令和3年8月17日、笑福亭仁嬌師匠の師匠、笑福亭仁鶴師匠が極楽座へ旅立たれました。笑福亭仁嬌師匠が入門されて44年、たくさんの思い出があるそうです。
今回は笑福亭仁鶴師匠のお稽古についてつづっていただきました。初めてのお稽古は突然だったそうです。それは…。笑福亭仁鶴師匠の面影を脳裏に浮かべながらお読みください。
師匠の稽古やあ
8月17日師匠笑福亭仁鶴が他界致しました。
余りに突然で思わぬことで驚いておりましたが、これからは笑福亭仁鶴の弟子として一歩でも師匠に近づけるよう精進してまいります。
師匠との思い出は沢山ありますが、ぼちぼち書いていきます。
◇◇◇◇◇◇◇◇◇◇
今回は稽古についてです。
わたいが入門したのが昭和52年4月1日、ちょいと早く山澤(仁勇)さんが入門しておりわたいと同期の西河(仁幹)さんもおり三人が毎日師匠の家に通っていた。

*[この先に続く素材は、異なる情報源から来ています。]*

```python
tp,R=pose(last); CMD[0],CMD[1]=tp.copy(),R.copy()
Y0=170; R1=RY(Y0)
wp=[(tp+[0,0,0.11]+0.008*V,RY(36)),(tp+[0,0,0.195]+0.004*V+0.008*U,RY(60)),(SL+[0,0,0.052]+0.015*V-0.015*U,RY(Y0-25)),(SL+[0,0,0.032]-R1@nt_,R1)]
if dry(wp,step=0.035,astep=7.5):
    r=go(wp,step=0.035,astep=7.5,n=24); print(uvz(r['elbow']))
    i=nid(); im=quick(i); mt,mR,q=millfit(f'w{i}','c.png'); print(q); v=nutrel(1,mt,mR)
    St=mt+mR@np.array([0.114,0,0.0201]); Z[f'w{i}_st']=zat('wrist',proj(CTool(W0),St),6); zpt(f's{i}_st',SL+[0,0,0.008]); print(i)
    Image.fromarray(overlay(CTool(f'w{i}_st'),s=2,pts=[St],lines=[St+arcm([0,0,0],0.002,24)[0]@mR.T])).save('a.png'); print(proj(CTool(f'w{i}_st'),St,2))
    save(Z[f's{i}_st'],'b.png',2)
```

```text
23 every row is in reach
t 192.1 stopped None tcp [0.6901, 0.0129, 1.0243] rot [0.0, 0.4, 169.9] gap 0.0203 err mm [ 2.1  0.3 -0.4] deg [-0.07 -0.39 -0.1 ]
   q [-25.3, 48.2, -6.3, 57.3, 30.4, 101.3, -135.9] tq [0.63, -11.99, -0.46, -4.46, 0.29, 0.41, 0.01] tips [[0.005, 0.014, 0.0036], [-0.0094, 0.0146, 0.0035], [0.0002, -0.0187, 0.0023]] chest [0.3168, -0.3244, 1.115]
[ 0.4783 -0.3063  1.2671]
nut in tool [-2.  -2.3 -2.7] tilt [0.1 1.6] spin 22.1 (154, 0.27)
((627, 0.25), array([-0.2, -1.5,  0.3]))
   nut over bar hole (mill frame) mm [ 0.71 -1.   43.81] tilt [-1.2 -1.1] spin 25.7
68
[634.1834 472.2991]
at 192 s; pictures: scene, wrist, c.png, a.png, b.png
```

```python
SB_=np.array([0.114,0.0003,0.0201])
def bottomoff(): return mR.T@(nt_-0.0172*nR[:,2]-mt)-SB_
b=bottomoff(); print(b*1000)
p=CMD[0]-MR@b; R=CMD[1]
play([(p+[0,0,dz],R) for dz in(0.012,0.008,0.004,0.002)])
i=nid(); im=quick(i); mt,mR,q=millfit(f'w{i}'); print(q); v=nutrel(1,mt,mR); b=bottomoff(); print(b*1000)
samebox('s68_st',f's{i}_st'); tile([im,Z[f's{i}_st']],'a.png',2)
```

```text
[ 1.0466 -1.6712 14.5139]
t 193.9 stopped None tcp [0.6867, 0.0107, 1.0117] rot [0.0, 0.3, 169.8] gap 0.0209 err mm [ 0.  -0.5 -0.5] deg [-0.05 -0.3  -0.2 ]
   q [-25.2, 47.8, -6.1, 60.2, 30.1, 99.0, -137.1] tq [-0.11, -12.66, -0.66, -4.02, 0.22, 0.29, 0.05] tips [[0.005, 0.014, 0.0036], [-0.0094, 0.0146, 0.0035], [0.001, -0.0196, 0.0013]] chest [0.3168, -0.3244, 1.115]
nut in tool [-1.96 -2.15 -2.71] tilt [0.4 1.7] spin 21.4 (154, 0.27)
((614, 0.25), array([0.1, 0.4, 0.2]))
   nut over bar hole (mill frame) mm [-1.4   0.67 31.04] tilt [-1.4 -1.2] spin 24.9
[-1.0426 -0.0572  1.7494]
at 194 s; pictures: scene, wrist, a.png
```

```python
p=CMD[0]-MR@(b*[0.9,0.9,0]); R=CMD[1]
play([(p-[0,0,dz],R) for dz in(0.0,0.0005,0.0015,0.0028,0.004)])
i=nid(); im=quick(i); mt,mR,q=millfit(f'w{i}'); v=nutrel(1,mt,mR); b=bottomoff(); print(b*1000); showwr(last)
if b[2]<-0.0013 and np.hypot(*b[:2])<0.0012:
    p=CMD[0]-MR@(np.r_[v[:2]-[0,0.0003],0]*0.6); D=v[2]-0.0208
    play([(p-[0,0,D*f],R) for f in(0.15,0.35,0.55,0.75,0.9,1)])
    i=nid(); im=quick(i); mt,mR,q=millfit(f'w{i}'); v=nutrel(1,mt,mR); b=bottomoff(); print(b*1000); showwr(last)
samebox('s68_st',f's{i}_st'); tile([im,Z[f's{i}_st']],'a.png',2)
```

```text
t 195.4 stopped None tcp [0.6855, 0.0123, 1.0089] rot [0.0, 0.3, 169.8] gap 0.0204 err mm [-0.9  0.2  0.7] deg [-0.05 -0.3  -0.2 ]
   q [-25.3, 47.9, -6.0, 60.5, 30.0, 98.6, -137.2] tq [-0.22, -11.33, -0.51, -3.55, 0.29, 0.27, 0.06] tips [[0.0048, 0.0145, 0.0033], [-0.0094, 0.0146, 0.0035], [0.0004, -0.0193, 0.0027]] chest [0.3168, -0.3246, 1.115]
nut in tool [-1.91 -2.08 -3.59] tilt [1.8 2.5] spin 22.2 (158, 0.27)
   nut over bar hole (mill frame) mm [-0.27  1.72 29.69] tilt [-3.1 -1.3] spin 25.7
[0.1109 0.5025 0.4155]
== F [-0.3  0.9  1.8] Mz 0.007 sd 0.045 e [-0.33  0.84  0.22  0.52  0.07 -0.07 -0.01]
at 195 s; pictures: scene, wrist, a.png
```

初めての稽古はまだ芸名も頂いてない5月23日であった。
弟子三人が師匠の奥さんを前に三題噺をしていた時に師匠が帰ってこられた。
(奥さんに弟子が三題噺をしたのはうちの一門くらいか)
いつもはすぐ二階へ上がって食事をされるがこの日は一階で食べてソファーに座り奥さんと話をされて、その流れで師匠に三題噺を聞いていただくことになった。
三人が違うお題で三題噺をやった。わたいのお題はなんだったかはっきりと覚えていないが一つは「蚊取り線香」であり、落ちは「蚊取り線香だけに煙にまかれました」的なことを言ったと思う。
また覚えていた『色事根問』も少し聞いていただいた。
師匠「癖のない喋りや、汚い言葉を使わずきれいな言葉を使うように」
何や訳のわからんうちに初めての稽古は終わった。
◇◇◇◇◇◇◇◇◇◇
次の稽古は7月3日であった。
本来落語の稽古は師匠が「こんにちは おーこっちは入り、どやげんきでやってるか」弟子が同じように「こんにちは、おーこっちは入り、どや元気でやってるか」と口移しでやるのであるが、当時の師匠は大変忙しく口移しでやる時間が無かったので弟子が覚えて聞いていただくやり方であった。
何を覚えるかは弟子が決めることが出来た。
今回は本格的な稽古、三人が浴衣を着て正座して待ってると師匠が部屋に入ってこられ
「おはようございます」
「おはようさん」
見台を前に座布団に座り熱いお茶をまず一口飲んで煙草に火をつけ稽古が始まった。まず西河さんの『青菜』続いて山澤さんの『兵庫船』そしてわたいの『色事根問』。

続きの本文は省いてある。